C'est avec finesse et intelligence que le
réalisateur aborde le sujet de la France occupée
de 44. Comme d'habitude chez Jugnot, le thème est traité
avec une simplicité touchante qui évite soigneusement
de tomber dans la naïveté. L'un des principaux
atouts de "Monsieur Batignole" est de faire ressortir
avec un oeil avisé les comportements de la France groggy
et blessée de ce qu'elle-même considérait
être l'après-guerre.
Monsieur Batignole reconstitue une époque
avec habileté, celle du Paris occupé de 1944.
Les personnages donnent ainsi le meilleur d'eux-mêmes
en naviguant entre la caricature efficace, à l'origine
de sourires parfois gênés, et une certaine forme
de naturel qui offre sa part de réalisme à l'histoire.

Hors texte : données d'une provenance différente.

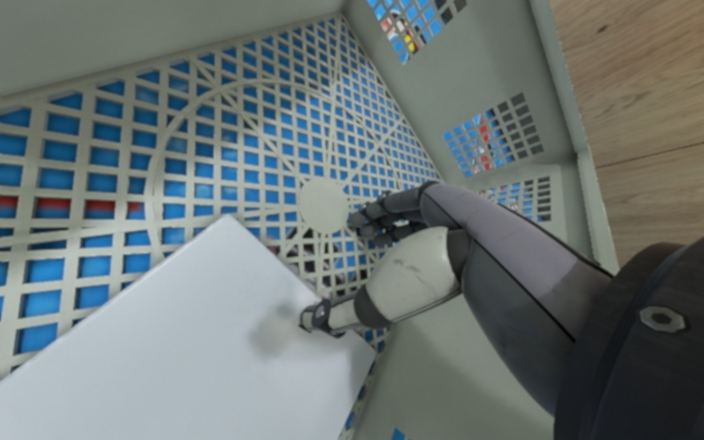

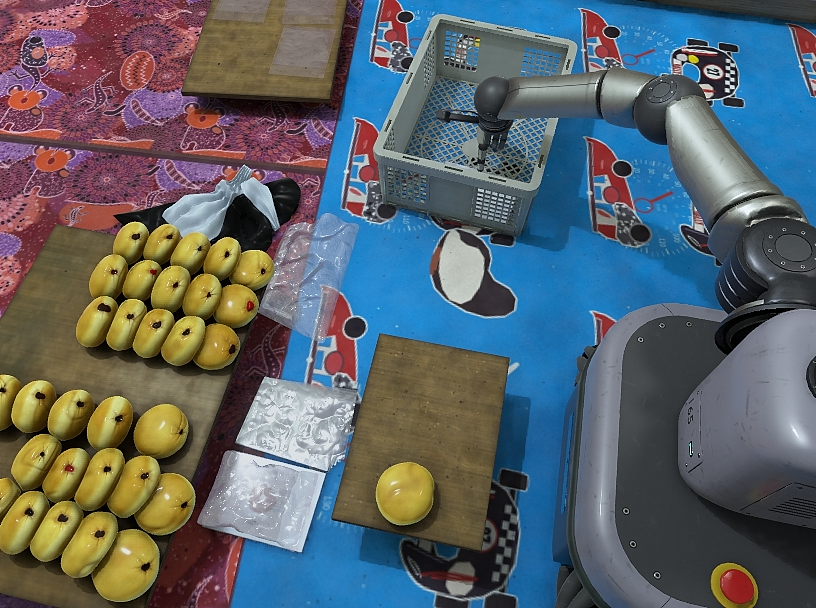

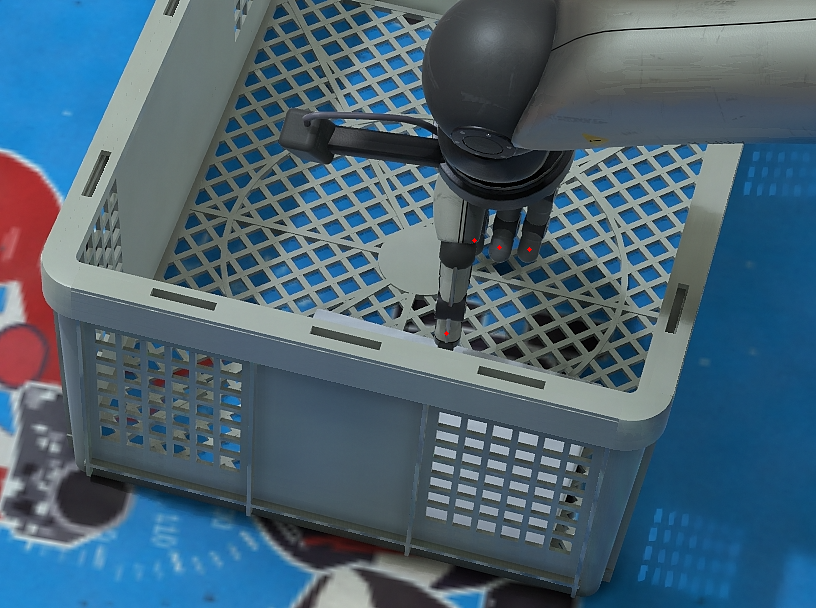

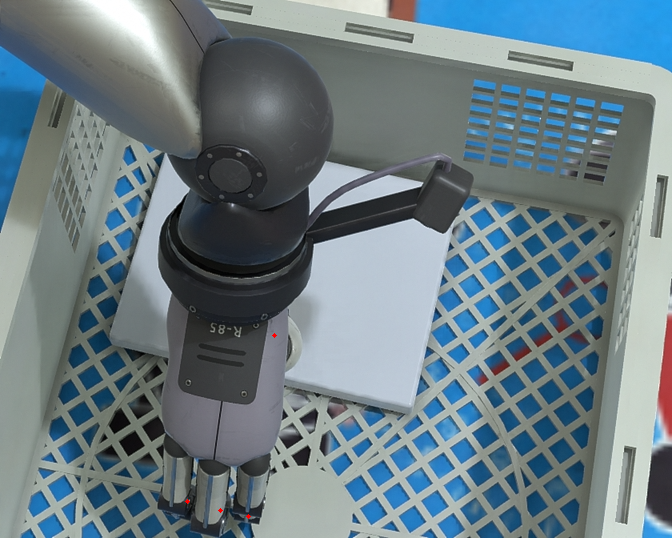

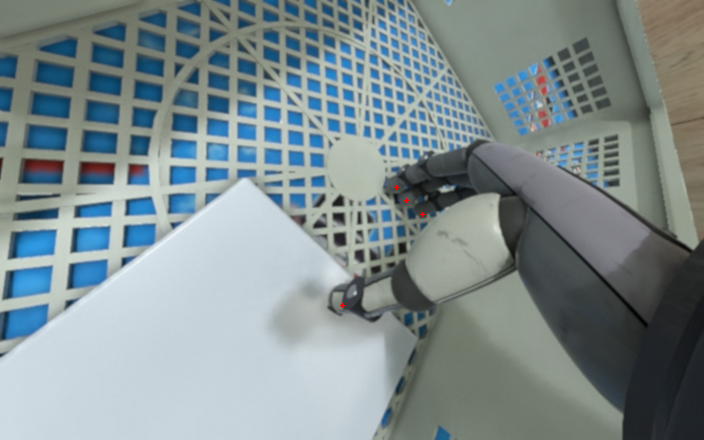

Car ne l'oublions pas, Monsieur Batignole, derrière
son apparente bonhomie, symbolise bel et bien le malaise qui
toucha la France il y a 60 ans : entre volonté de poursuivre
une vie normale malgré la défaite et sentiment
profond d'échec inscrit dans la mémoire de tous.
Pour arriver à ses fins, le réalisateur
jongle avec précision entre la comédie burlesque
et la chronique sociale. Comme d'habitude, les dialogues fusent
et s'écoutent avec délectation, multipliant
les répliques cinglantes. La mise en scène semble
en revanche un peu plus ambitieuse que dans les autres films
du réalisateur ; la volonté de marquer les esprits
est bien là comme nous le montrent certaines séquences
ou certains plans particulièrement forts. La fin, que
certains n'hésiteront pas à qualifier de naïve,
arrive comme une bouffée d'oxygène rappelant
l'importance des rapports humains. Le contraste de la dernière
demi-heure avec le reste du film élargit en effet la
réflexion en abordant le sujet de la liberté
acquise et du sens des responsabilités.
Jugnot n'a pas manqué son coup, une
fois de plus. La tendresse de son film rivalise avec cette
volonté farouche de conserver la mémoire d'une
époque particulièrement intéressante
dont on peut tirer des leçons encore aujourd'hui. Des
choses simples mais qui méritent d'être rappeler.